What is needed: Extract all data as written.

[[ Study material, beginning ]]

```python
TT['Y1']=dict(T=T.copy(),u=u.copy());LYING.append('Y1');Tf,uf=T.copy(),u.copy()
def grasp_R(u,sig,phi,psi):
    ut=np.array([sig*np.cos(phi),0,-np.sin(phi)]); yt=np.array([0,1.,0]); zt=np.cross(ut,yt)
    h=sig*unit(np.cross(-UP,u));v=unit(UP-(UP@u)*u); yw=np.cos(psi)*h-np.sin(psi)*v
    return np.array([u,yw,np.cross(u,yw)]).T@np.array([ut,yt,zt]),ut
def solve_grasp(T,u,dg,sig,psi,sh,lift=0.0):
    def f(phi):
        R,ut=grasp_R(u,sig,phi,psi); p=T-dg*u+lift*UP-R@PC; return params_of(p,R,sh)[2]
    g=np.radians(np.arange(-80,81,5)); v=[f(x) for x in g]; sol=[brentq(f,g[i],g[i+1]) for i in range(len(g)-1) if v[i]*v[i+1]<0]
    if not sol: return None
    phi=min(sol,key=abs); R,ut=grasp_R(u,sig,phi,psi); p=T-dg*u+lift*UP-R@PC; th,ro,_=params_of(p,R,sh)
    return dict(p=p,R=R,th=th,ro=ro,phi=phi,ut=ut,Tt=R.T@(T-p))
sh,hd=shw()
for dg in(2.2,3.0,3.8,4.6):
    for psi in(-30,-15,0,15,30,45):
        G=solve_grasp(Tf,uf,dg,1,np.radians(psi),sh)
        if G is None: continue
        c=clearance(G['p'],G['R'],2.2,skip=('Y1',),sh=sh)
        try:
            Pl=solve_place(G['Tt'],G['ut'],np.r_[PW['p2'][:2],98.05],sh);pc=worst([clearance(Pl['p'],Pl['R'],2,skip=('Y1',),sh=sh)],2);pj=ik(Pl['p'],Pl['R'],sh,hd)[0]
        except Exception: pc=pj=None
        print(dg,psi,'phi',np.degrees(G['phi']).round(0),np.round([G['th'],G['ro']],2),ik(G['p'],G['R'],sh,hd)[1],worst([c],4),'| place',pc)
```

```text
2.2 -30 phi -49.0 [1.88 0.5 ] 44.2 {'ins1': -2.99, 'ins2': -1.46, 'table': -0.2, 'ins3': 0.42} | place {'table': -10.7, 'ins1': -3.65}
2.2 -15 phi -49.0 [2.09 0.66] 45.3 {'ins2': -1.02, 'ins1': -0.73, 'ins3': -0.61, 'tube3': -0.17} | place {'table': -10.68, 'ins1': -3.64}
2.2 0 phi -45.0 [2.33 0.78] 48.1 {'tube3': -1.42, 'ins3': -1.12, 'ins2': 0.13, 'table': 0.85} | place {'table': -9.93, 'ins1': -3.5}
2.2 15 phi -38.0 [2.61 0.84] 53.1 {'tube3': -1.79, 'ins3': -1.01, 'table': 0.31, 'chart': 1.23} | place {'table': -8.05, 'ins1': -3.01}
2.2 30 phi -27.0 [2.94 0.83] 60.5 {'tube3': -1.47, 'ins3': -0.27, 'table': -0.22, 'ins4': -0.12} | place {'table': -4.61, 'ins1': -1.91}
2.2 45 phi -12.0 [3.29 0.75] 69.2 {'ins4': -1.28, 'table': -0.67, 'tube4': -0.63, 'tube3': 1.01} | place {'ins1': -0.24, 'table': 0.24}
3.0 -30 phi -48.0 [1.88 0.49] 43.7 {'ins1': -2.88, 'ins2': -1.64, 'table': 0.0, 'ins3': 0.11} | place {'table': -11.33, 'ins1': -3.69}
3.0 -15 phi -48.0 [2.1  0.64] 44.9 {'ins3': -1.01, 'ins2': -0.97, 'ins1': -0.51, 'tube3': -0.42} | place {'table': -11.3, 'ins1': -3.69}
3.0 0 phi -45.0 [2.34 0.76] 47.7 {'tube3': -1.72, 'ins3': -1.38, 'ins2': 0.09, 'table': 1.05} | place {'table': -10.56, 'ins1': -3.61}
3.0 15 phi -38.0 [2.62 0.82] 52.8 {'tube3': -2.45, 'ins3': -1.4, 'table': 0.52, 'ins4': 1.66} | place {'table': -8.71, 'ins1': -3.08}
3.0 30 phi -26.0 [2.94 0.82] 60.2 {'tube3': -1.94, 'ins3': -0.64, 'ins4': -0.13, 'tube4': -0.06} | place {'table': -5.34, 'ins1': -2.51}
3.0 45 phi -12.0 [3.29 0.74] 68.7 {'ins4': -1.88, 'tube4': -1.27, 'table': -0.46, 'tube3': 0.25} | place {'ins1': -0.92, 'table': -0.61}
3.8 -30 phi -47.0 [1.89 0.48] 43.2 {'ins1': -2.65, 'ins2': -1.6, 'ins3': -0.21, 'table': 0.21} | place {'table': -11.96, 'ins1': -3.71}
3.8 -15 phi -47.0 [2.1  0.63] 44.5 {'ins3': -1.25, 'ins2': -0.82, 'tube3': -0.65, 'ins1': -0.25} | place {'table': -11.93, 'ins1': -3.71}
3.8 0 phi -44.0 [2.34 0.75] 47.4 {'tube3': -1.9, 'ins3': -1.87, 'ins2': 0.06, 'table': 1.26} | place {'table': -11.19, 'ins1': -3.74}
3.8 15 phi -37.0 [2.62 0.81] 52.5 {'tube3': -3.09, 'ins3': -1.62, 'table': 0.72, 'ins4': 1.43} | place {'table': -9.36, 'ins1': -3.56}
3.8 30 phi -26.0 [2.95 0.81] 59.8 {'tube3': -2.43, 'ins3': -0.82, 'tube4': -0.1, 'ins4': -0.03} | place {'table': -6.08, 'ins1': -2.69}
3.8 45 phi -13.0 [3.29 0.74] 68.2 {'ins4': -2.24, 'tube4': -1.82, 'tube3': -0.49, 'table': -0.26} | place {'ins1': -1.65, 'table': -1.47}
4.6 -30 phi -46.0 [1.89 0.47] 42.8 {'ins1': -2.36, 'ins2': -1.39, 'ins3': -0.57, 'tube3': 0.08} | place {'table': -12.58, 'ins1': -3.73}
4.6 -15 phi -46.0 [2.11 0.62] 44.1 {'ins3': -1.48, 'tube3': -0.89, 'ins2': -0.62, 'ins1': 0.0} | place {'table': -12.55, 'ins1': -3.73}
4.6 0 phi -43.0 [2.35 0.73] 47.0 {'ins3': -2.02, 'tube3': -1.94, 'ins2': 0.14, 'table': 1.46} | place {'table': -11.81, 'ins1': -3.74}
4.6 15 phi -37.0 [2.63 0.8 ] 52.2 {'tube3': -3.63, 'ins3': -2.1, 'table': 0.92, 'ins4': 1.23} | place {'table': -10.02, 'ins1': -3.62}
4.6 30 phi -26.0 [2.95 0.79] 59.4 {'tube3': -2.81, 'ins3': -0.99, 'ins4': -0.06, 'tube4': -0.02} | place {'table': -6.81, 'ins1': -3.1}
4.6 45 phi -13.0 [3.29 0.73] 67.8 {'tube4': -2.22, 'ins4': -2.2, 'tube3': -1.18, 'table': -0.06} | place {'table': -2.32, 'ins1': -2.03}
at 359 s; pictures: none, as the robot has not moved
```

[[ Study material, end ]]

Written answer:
```python
TT['Y1']=dict(T=T.copy(),u=u.copy());LYING.append('Y1');Tf,uf=T.copy(),u.copy()
def grasp_R(u,sig,phi,psi):
    ut=np.array([sig*np.cos(phi),0,-np.sin(phi)]); yt=np.array([0,1.,0]); zt=np.cross(ut,yt)
    h=sig*unit(np.cross(-UP,u));v=unit(UP-(UP@u)*u); yw=np.cos(psi)*h-np.sin(psi)*v
    return np.array([u,yw,np.cross(u,yw)]).T@np.array([ut,yt,zt]),ut
def solve_grasp(T,u,dg,sig,psi,sh,lift=0.0):
    def f(phi):
        R,ut=grasp_R(u,sig,phi,psi); p=T-dg*u+lift*UP-R@PC; return params_of(p,R,sh)[2]
    g=np.radians(np.arange(-80,81,5)); v=[f(x) for x in g]; sol=[brentq(f,g[i],g[i+1]) for i in range(len(g)-1) if v[i]*v[i+1]<0]
    if not sol: return None
    phi=min(sol,key=abs); R,ut=grasp_R(u,sig,phi,psi); p=T-dg*u+lift*UP-R@PC; th,ro,_=params_of(p,R,sh)
    return dict(p=p,R=R,th=th,ro=ro,phi=phi,ut=ut,Tt=R.T@(T-p))
sh,hd=shw()
for dg in(2.2,3.0,3.8,4.6):
    for psi in(-30,-15,0,15,30,45):
        G=solve_grasp(Tf,uf,dg,1,np.radians(psi),sh)
        if G is None: continue
        c=clearance(G['p'],G['R'],2.2,skip=('Y1',),sh=sh)
        try:
            Pl=solve_place(G['Tt'],G['ut'],np.r_[PW['p2'][:2],98.05],sh);pc=worst([clearance(Pl['p'],Pl['R'],2,skip=('Y1',),sh=sh)],2);pj=ik(Pl['p'],Pl['R'],sh,hd)[0]
        except Exception: pc=pj=None
        print(dg,psi,'phi',np.degrees(G['phi']).round(0),np.round([G['th'],G['ro']],2),ik(G['p'],G['R'],sh,hd)[1],worst([c],4),'| place',pc)
```

```text
2.2 -30 phi -49.0 [1.88 0.5 ] 44.2 {'ins1': -2.99, 'ins2': -1.46, 'table': -0.2, 'ins3': 0.42} | place {'table': -10.7, 'ins1': -3.65}
2.2 -15 phi -49.0 [2.09 0.66] 45.3 {'ins2': -1.02, 'ins1': -0.73, 'ins3': -0.61, 'tube3': -0.17} | place {'table': -10.68, 'ins1': -3.64}
2.2 0 phi -45.0 [2.33 0.78] 48.1 {'tube3': -1.42, 'ins3': -1.12, 'ins2': 0.13, 'table': 0.85} | place {'table': -9.93, 'ins1': -3.5}
2.2 15 phi -38.0 [2.61 0.84] 53.1 {'tube3': -1.79, 'ins3': -1.01, 'table': 0.31, 'chart': 1.23} | place {'table': -8.05, 'ins1': -3.01}
2.2 30 phi -27.0 [2.94 0.83] 60.5 {'tube3': -1.47, 'ins3': -0.27, 'table': -0.22, 'ins4': -0.12} | place {'table': -4.61, 'ins1': -1.91}
2.2 45 phi -12.0 [3.29 0.75] 69.2 {'ins4': -1.28, 'table': -0.67, 'tube4': -0.63, 'tube3': 1.01} | place {'ins1': -0.24, 'table': 0.24}
3.0 -30 phi -48.0 [1.88 0.49] 43.7 {'ins1': -2.88, 'ins2': -1.64, 'table': 0.0, 'ins3': 0.11} | place {'table': -11.33, 'ins1': -3.69}
3.0 -15 phi -48.0 [2.1  0.64] 44.9 {'ins3': -1.01, 'ins2': -0.97, 'ins1': -0.51, 'tube3': -0.42} | place {'table': -11.3, 'ins1': -3.69}
3.0 0 phi -45.0 [2.34 0.76] 47.7 {'tube3': -1.72, 'ins3': -1.38, 'ins2': 0.09, 'table': 1.05} | place {'table': -10.56, 'ins1': -3.61}
3.0 15 phi -38.0 [2.62 0.82] 52.8 {'tube3': -2.45, 'ins3': -1.4, 'table': 0.52, 'ins4': 1.66} | place {'table': -8.71, 'ins1': -3.08}
3.0 30 phi -26.0 [2.94 0.82] 60.2 {'tube3': -1.94, 'ins3': -0.64, 'ins4': -0.13, 'tube4': -0.06} | place {'table': -5.34, 'ins1': -2.51}
3.0 45 phi -12.0 [3.29 0.74] 68.7 {'ins4': -1.88, 'tube4': -1.27, 'table': -0.46, 'tube3': 0.25} | place {'ins1': -0.92, 'table': -0.61}
3.8 -30 phi -47.0 [1.89 0.48] 43.2 {'ins1': -2.65, 'ins2': -1.6, 'ins3': -0.21, 'table': 0.21} | place {'table': -11.96, 'ins1': -3.71}
3.8 -15 phi -47.0 [2.1  0.63] 44.5 {'ins3': -1.25, 'ins2': -0.82, 'tube3': -0.65, 'ins1': -0.25} | place {'table': -11.93, 'ins1': -3.71}
3.8 0 phi -44.0 [2.34 0.75] 47.4 {'tube3': -1.9, 'ins3': -1.87, 'ins2': 0.06, 'table': 1.26} | place {'table': -11.19, 'ins1': -3.74}
3.8 15 phi -37.0 [2.62 0.81] 52.5 {'tube3': -3.09, 'ins3': -1.62, 'table': 0.72, 'ins4': 1.43} | place {'table': -9.36, 'ins1': -3.56}
3.8 30 phi -26.0 [2.95 0.81] 59.8 {'tube3': -2.43, 'ins3': -0.82, 'tube4': -0.1, 'ins4': -0.03} | place {'table': -6.08, 'ins1': -2.69}
3.8 45 phi -13.0 [3.29 0.74] 68.2 {'ins4': -2.24, 'tube4': -1.82, 'tube3': -0.49, 'table': -0.26} | place {'ins1': -1.65, 'table': -1.47}
4.6 -30 phi -46.0 [1.89 0.47] 42.8 {'ins1': -2.36, 'ins2': -1.39, 'ins3': -0.57, 'tube3': 0.08} | place {'table': -12.58, 'ins1': -3.73}
4.6 -15 phi -46.0 [2.11 0.62] 44.1 {'ins3': -1.48, 'tube3': -0.89, 'ins2': -0.62, 'ins1': 0.0} | place {'table': -12.55, 'ins1': -3.73}
4.6 0 phi -43.0 [2.35 0.73] 47.0 {'ins3': -2.02, 'tube3': -1.94, 'ins2': 0.14, 'table': 1.46} | place {'table': -11.81, 'ins1': -3.74}
4.6 15 phi -37.0 [2.63 0.8 ] 52.2 {'tube3': -3.63, 'ins3': -2.1, 'table': 0.92, 'ins4': 1.23} | place {'table': -10.02, 'ins1': -3.62}
4.6 30 phi -26.0 [2.95 0.79] 59.4 {'tube3': -2.81, 'ins3': -0.99, 'ins4': -0.06, 'tube4': -0.02} | place {'table': -6.81, 'ins1': -3.1}
4.6 45 phi -13.0 [3.29 0.73] 67.8 {'tube4': -2.22, 'ins4': -2.2, 'tube3': -1.18, 'table': -0.06} | place {'table': -2.32, 'ins1': -2.03}
at 359 s; pictures: none, as the robot has not moved
```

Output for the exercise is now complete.